The most recent University of Michigan Consumer Survey reports 5-year inflation expectations of 2.9%.

Markets Insider reports an October 2022 Bank of America analysis:

“Historically, it takes an average of 10 years for a developed economy to return to 2% inflation [once] the 5% threshold is breached,” BofA said.

Perhaps among the more bearish of mainstream views, Nouriel Roubina, New York University professor of Economics and well known author, also known as “Dr. Doom”, appearing on Bloomberg’s Odd Lots podcast in October 2022, predicting that the FOMC will “wimp out” on controlling inflation in the face of recession and stress in the financial markets.

Investor Takeaway

Today the difference between nominal and real returns is the greatest it’s been in decades.

While many forecasts call for inflation to fall to ~ 3% within a year or so, and to 2-3% over the longer term, this is not a unanimous view. The US saw nearly a decade of significantly higher inflation in the ’70s.

In the meantime, investors reviewing Q3 results should be aware that reports of year-over-year revenues, earnings, or dividend increases that are less than 8% denote a decline in real terms.

Over the longer term, even a 2.5-3% inflation rate creates a significant difference between nominal and real returns. Compounded over a decade or more, this has a material impact.

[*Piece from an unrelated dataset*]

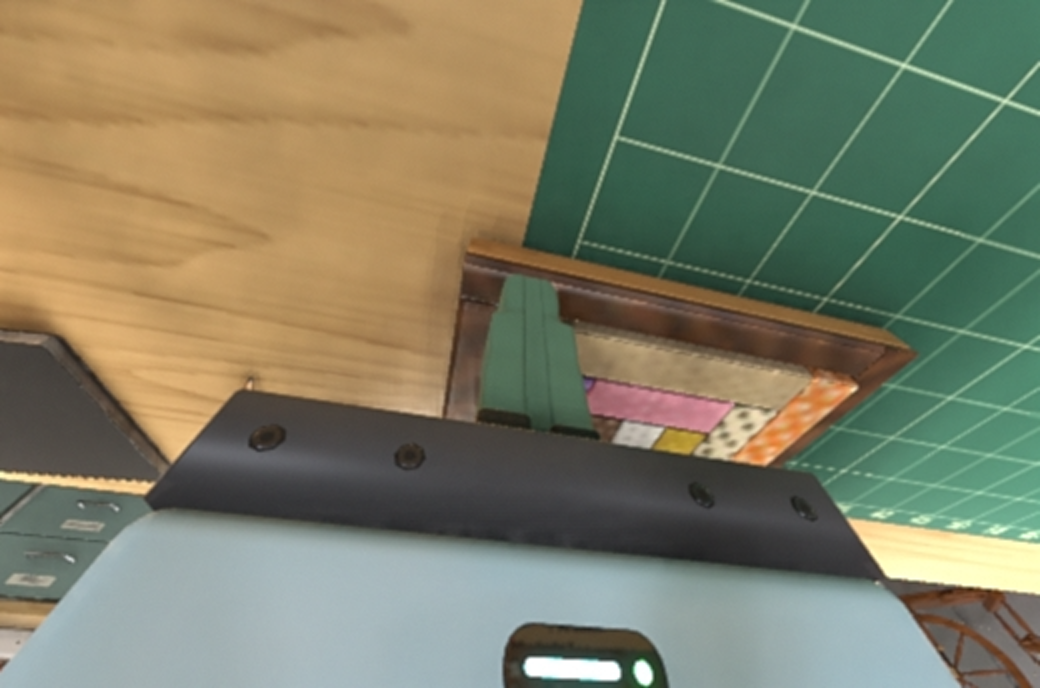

Investors who hold assets in taxable accounts may wish to carefully consider the impact on real returns of paying taxes on nominal gains.

Realty Income appears to provide a reasonable store of value, albeit with materially lower real than nominal returns. Over the long term, I would expect their physical assets to reprice to reflect real values. At the current price, I would rate it a Hold under the SA rating system.

Personally, I have owned Realty Income since the November 2021 acquisition of Vereit, Inc., and consider it a core “hold forever” asset. It is on my watch list, with a buy target near $50, which would provide a 3% real yield in the face of 3% inflation.